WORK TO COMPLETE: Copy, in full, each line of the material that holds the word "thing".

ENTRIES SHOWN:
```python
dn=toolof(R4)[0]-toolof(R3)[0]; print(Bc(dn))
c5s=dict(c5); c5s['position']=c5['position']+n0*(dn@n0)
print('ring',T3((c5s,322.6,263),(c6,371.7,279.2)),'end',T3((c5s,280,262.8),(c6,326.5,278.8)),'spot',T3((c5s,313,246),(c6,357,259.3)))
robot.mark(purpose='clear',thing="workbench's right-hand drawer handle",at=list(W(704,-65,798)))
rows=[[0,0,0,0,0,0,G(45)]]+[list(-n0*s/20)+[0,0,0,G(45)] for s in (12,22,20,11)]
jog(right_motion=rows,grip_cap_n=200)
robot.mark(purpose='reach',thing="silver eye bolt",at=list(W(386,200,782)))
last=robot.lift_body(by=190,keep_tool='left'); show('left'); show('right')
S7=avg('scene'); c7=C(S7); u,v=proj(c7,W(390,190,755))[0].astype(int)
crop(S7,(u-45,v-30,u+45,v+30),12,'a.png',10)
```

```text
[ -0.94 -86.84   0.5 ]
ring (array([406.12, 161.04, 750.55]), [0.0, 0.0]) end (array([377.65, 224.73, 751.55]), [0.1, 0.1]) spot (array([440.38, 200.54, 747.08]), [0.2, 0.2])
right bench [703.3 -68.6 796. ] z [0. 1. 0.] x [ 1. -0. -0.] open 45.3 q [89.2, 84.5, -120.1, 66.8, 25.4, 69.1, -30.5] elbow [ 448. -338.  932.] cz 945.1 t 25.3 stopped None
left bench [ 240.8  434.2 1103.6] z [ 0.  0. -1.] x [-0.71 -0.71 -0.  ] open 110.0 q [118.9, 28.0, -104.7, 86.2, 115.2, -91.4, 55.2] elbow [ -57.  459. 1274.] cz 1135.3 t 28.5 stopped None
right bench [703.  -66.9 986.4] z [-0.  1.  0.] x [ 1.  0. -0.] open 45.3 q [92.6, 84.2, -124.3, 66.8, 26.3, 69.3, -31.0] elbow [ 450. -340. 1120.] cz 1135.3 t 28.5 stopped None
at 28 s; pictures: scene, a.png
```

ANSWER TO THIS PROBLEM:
robot.mark(purpose='clear',thing="workbench's right-hand drawer handle",at=list(W(704,-65,798)))
robot.mark(purpose='reach',thing="silver eye bolt",at=list(W(386,200,782)))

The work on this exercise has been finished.